35040415 Effects of Hydroxychloroquine on Progression of Diabetic Retinopathy in Subjects with Rheu 2022 Jan 18 OBJECTIVE: The study was conducted to investigate the effects of hydroxychloroquine, an anti-inflammatory drug, which was recently approved and used as an add on oral antidiabetic drug for uncontrolled Type 2 Diabetes Mellitus (DM) on an adequate dose of sulfonylurea and metformin on the progression of diabetic retinopathy (DR) in subjects with Rheumatoid Arthritis and Type 2 Diabetes Mellitus. The primary objective was to evaluate the effect of hydroxychloroquine on the onset of Diabetic Retinopathy (DR) and progression of the disease. Best-corrected visual acuity (BCVA) charts with 3 or more lines worsening of visual acuity and the development of clinically significant macular edema (CSME) were added as secondary objectives as described in the Early Treatment Diabetic Retinopathy Study (ETDRS). METHODS: This retrospective analysis was done from medical records of all Rheumatoid Arthritis (RA) patients who also had T2DM and were treated with hydroxychloroquine (HCQ) 400 mg OD or 200 mg BID (N=65) and received ophthalmologic care at an endocrinology clinic in India up to a mean follow-up of 3.5±0.5 years and matched subjects taking any other disease-modifying antirheumatic drugs (DMARD) and pioglitazone (N=34).
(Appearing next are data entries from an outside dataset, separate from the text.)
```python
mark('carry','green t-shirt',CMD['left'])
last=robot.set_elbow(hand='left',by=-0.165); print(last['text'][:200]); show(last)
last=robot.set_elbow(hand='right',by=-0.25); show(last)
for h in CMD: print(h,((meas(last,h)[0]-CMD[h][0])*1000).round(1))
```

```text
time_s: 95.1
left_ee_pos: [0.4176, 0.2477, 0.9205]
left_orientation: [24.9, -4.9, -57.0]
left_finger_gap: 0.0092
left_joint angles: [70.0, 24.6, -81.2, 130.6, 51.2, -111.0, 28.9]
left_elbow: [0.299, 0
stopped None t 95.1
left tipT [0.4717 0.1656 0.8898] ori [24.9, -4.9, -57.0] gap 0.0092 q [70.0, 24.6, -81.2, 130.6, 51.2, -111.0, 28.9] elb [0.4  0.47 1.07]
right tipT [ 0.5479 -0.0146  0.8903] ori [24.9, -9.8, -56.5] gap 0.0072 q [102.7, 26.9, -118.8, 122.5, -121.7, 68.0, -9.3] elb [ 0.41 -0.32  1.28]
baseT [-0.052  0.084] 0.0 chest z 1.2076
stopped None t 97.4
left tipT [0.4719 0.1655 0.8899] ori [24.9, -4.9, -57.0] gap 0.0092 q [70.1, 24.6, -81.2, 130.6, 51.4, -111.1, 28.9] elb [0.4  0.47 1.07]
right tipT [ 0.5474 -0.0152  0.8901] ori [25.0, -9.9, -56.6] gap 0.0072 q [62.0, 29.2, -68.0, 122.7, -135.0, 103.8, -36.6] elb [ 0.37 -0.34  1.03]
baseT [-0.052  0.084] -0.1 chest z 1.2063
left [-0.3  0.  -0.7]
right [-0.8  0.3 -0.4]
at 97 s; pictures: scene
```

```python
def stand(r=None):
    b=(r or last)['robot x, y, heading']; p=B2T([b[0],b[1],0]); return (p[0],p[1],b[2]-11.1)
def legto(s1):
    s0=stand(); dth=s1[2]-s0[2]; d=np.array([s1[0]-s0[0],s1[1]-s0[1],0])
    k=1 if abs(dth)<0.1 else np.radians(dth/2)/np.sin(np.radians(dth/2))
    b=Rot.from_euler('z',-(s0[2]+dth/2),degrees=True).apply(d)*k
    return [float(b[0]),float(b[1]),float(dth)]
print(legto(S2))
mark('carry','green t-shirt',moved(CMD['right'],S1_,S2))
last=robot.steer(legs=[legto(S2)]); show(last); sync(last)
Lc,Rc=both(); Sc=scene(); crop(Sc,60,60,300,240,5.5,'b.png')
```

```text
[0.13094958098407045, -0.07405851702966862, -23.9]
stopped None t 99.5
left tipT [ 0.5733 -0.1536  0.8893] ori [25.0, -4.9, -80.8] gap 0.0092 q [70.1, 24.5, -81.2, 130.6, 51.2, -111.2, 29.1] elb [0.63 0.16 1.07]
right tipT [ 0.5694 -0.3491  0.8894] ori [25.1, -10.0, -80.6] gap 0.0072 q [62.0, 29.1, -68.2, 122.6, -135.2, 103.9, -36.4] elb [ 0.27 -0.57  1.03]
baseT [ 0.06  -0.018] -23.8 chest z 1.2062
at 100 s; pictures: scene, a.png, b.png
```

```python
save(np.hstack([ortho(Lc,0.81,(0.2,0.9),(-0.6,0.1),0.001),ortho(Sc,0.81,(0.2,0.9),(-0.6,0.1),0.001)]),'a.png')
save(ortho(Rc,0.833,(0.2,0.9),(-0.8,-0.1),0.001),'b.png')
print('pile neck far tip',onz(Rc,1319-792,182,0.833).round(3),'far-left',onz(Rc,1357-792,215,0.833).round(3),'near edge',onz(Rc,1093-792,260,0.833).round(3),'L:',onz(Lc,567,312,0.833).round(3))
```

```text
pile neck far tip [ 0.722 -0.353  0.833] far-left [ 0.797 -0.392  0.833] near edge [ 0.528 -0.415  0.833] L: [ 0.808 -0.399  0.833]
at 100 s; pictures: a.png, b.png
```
RESULTS: Baseline characteristics were similar in both the groups, with matched glycated haemoglobin (9.1 % and 9.2 % respectively, p=0.127). In both groups, over 3.5 years, HbA1c was reduced significantly. No new cases of DR were detected in the HCQ group, whereas 2 patients had developed DR in the pioglitazone group. At the base line visit, mild non-proliferative Diabetic Retinopathy (NPDR) was present in 18 eyes and 14 eyes in the HCQ and pioglitazone groups, respectively. Progression to moderate NPDR over 3.5 years occurred in 2 out of 18 (11 %) eyes in the HCQ group and 8 out of 14 (57 %) eyes in the pioglitazone group, respectively, representing a significant relative risk reduction (p=.001). No patients had progressed from mild NPDR to severe NPDR in the HCQ group, whereas 2 eyes had progressed from mild NPDR to severe NPDR in the pioglitazone group. None of the patients in either arm developed diabetic macular oedema. CONCLUSION: Progression of DR from mild to moderate NPDR or severe NPDR may be delayed by HCQ. Large scale randomised prospective clinical trial is required to establish the risk-benefit profiles of HCQ in T2DM.